The night I was introduced to Ashanti the stars overhead spun with a newfound wonder. It was one of my first nights in West Africa and I was so intrigued by their culture I agreed to exchange stories with a man named Jackson. Late one night, as the others drifted into sleep, we mirrored the constellations with our storytelling. Jackson began to unravel the tale of a person named Ashanti – a witty and imaginative character used in Ghanaian folktales. That night, on the edge of the southern hemisphere, I heard of a daring rescue and a miraculous escape. Breathlessly, I listened as Ashanti’s story was revealed to me with such specificity and beauty. There I delved into a world unknown to all, but the storyteller and his audience.
The beauty, however, faded with a single question. When Jackson’s story was finished, and we conversed about it’s meaning, he looked at me and asked, “Now, could you tell me an American story?” I froze. My mind turned frantically, “An American story? Do we even have any stories?” I had agreed to exchange stories, true, but did I really have a story worth telling?

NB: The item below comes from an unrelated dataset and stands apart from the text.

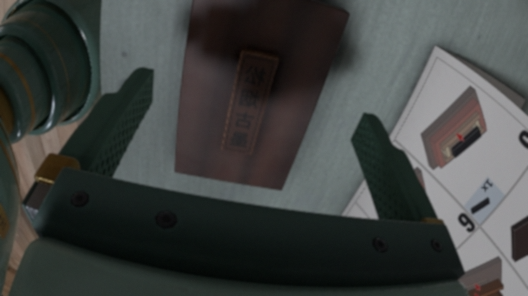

Rapidly, I began to search my memory, and, after a long pause, I began to tell the first story that came to mind: ‘The Tortoise and the Hare’. As the story came out of my mouth I began to kick myself. His story was filled with such detail and beauty, but here I was telling a children’s story that wasn’t even really American. From the first word to the last I felt ashamed of my ‘American’ story. Reluctantly, I continued telling it until the tortoise won the race and moral was revealed. A beautiful exchange of stories was ruined because I had no story of value to tell.

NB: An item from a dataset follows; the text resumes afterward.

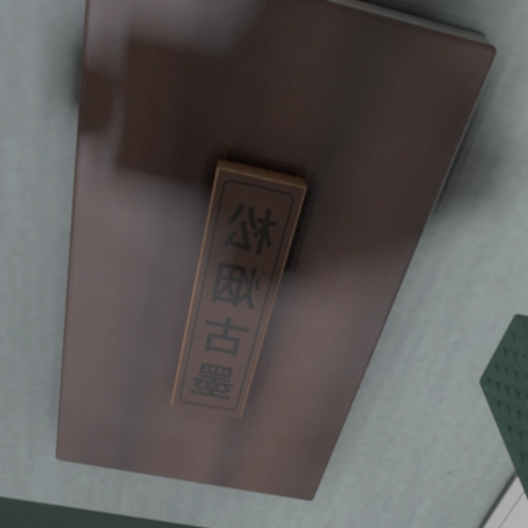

When I had finished I looked over at Jackson to see how disappointed he was with my story, but instead I saw something that surprised me: Jackson was quizzical. He was actually interested in my story, and proceeded to tell me what he thought my story meant, with passion and excitement. I sat there dumbfounded as in a few minutes Jackson began to pull more meaning out of this children’s story than I had in 20 years. He found an immeasurable value in my story and I began to wonder how I had ever missed it.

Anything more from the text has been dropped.